Voyage XIII – The Leaving Do


I don’t think I was expecting very much but I have to hand it to Paul – he knows how to throw a party. Of course the bar was always free but he managed to get them to relocate up onto the deck and he asked the chefs to do a barbecue there too. I was involved in going through the library after some likely looking tunes to play. A few passengers had musical instruments with them and there were other performers among us – a poet, a contortionist and a rather risqué cabaret singer. (This is what happens when your catchment area includes Brighton.) Another group insisted on organising party games. We arranged the chairs for an audience but planned to move them back later if people felt like dancing. Tuxedos were obtained from somewhere for the men and the girls were very secretive about what they would be wearing. Normally I wouldn’t have been caught dead in a tux but it seemed a bit late to be worrying about that. There were lights and bunting and we decorated the rails and ropes with them as best we could. By the time it was dark there was quite an excited atmosphere.

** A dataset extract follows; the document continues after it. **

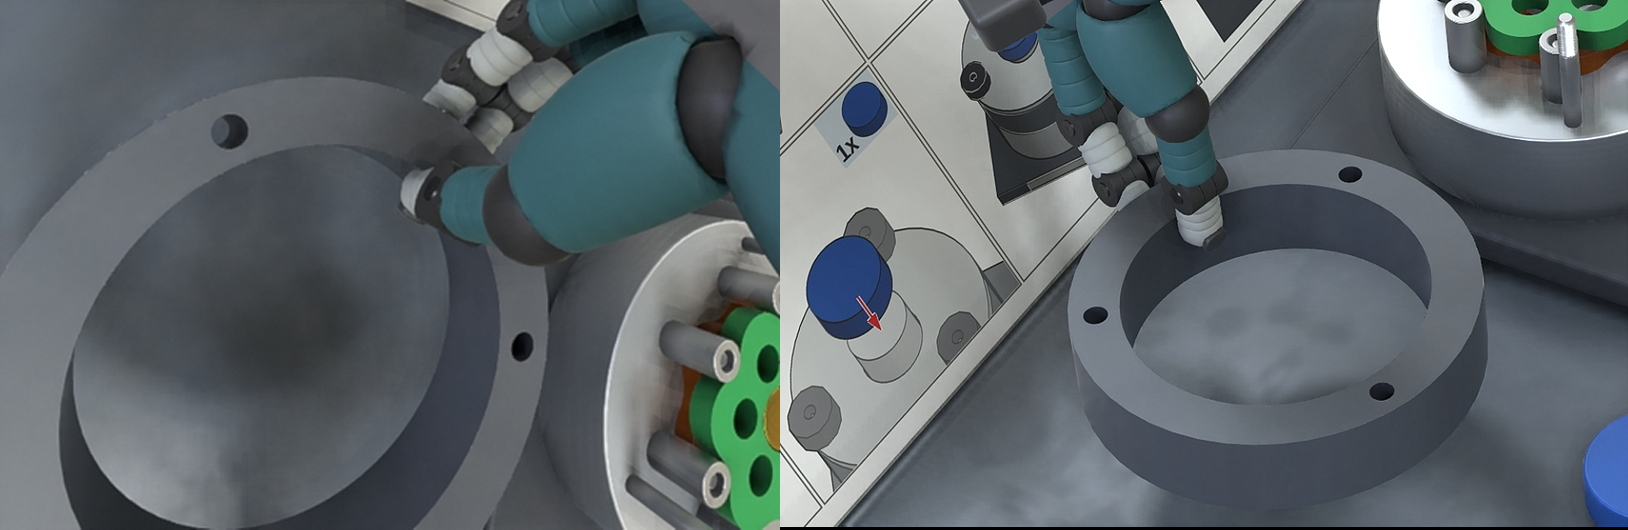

I was determined not to let things get to me. As will be obvious by now, parties had never been a good place for me – not because I don’t want to have a good time. Possibly I want to have a good time too much. Anyway the strategy I decided on here was to sit toward the back and remain a little detached – do some people watching. This was not the first time I’d attempted this strategy but I was willing to give it another go tonight.
The first hitch was Fiona dragging me to a seat near the front and insisting I ‘loosen up’. Paul was sitting joking with the Asians and making an unsubtle play for one of the women. She didn’t seem to be objecting as much as I’d have expected.

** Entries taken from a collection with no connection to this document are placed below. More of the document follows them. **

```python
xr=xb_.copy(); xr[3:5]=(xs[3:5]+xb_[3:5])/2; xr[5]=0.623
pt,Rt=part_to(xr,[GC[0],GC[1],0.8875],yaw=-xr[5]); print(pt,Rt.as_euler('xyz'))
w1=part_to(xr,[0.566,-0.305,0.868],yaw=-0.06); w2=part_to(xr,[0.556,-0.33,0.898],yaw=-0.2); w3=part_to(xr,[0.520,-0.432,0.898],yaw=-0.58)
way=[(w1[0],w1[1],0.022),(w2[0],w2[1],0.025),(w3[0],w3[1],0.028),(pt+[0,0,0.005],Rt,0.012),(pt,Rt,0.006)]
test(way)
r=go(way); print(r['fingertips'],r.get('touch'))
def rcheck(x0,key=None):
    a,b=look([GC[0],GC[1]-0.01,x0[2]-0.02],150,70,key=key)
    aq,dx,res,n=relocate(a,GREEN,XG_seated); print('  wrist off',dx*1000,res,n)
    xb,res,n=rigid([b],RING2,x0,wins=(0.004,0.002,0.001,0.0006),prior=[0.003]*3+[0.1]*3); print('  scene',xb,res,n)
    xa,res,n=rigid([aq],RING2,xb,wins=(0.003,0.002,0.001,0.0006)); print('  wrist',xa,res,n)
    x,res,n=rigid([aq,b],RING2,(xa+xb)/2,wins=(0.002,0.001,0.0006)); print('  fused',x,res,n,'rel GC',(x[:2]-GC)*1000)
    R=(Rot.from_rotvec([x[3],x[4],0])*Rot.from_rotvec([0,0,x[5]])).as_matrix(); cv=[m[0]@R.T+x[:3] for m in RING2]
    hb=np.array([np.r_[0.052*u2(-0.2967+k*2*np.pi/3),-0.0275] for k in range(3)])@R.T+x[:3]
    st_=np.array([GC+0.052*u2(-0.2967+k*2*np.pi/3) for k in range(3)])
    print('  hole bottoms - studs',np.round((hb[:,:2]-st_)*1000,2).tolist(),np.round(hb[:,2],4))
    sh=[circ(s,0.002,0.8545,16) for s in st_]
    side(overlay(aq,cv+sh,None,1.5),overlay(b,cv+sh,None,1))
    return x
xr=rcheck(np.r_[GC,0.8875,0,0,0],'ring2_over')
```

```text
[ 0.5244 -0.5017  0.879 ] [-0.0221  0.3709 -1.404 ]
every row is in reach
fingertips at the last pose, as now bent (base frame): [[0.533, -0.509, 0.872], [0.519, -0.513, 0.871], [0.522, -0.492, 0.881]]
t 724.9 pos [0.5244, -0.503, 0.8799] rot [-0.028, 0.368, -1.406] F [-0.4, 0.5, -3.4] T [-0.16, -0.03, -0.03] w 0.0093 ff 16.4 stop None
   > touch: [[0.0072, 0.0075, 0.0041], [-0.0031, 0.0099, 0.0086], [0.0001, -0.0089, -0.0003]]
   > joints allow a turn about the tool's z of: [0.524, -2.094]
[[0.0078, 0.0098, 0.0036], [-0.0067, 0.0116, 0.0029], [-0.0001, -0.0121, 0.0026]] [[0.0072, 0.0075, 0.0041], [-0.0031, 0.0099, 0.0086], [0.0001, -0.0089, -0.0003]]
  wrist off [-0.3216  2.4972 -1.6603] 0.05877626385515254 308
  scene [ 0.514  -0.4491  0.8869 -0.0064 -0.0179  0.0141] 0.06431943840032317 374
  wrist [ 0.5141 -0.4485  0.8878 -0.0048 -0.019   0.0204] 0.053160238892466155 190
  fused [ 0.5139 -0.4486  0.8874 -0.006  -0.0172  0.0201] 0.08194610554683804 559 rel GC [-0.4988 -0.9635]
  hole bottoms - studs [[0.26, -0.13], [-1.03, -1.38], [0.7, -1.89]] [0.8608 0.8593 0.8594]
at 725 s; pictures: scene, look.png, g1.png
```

‘You take yourself a bit too seriously Gabriel if you don’t mind my saying so’ he said, leaning over and ruffling my hair. The booze seemed to be working better than usual. Trevor grinned at my discomfort.

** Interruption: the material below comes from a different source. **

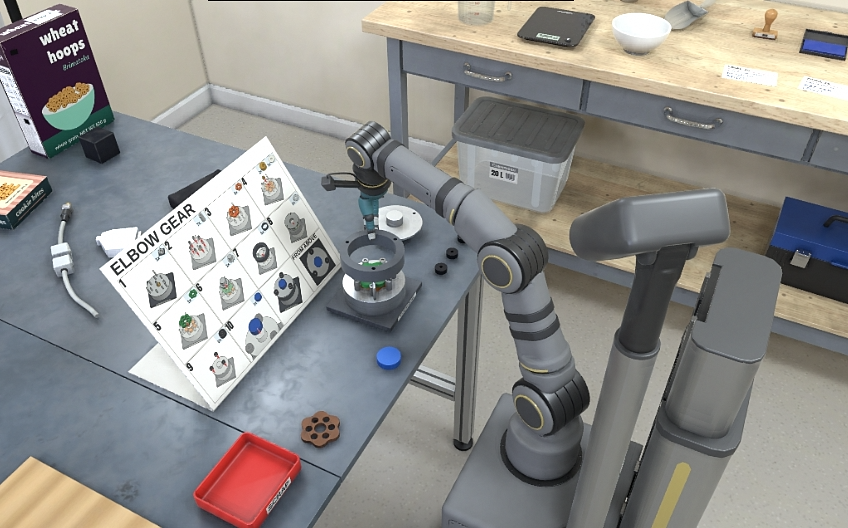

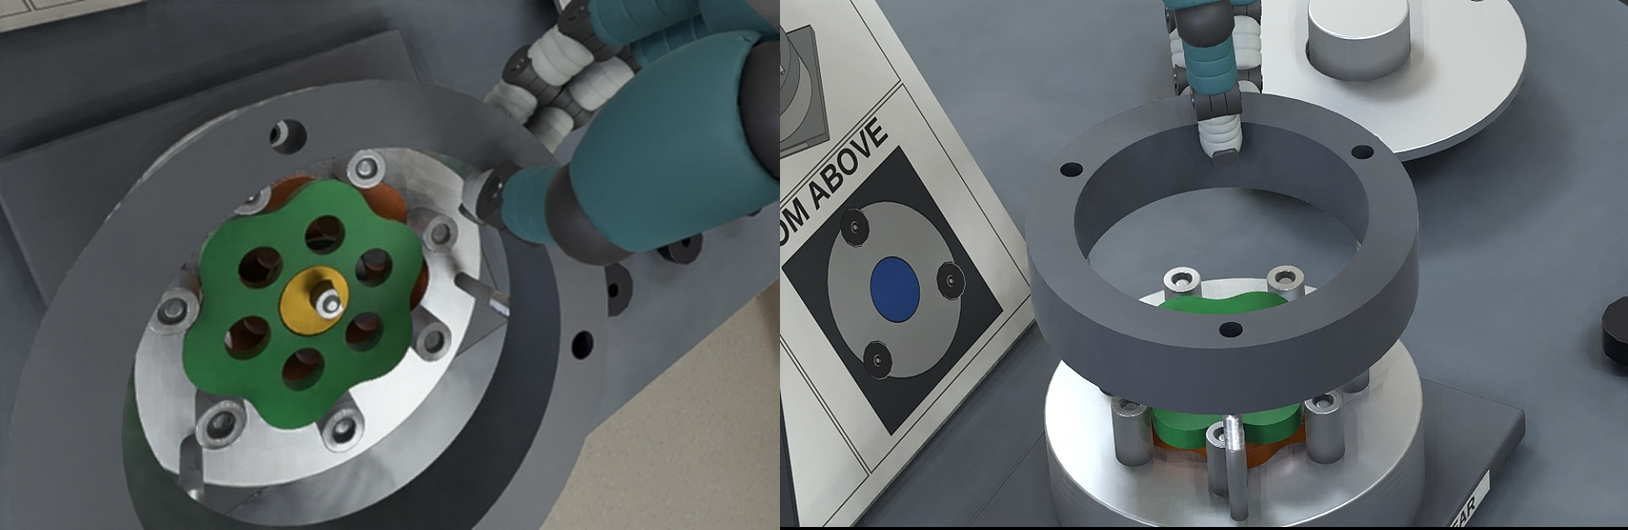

I shan’t go into all the details. Suffice it to say the revelry went on until dawn and I did not get off with Fiona. I still couldn’t find her attractive enough. I spent the whole evening half expecting Andrea to make a fabulous entrance in a gorgeous low cut frock or something, but I did my best to enjoy myself, and I did a lot of dancing and eating and drinking, and even got chatting to a few people I’d not talked to before. Isn’t it strange how easy it is to make friends when you know everything’s coming to an end? We chatted about where we would be going next, and whether we’d be able to choose who we travelled with. We were all quite excited at the prospect. As we’d neared our destination over the last few days we’d seen the land in more and more detail and could make out fields and buildings among the hills and woodlands. It all looked very verdant and well tended. For the first time I really began to think about what it might mean to stay here, to find a place to be and let the years slowly melt into one another until time became meaningless and the day-to-day was all that mattered. I could imagine that happening in the landscape we were passing. I wondered if there would be a woman there I could fall in love with. I wouldn’t have to be unemployed and homeless and mad and she could see me for who I genuinely was and for the first time ever, I knew that that would be a good thing. I went back and I danced with Fiona and with Cathy and I really did have a good time.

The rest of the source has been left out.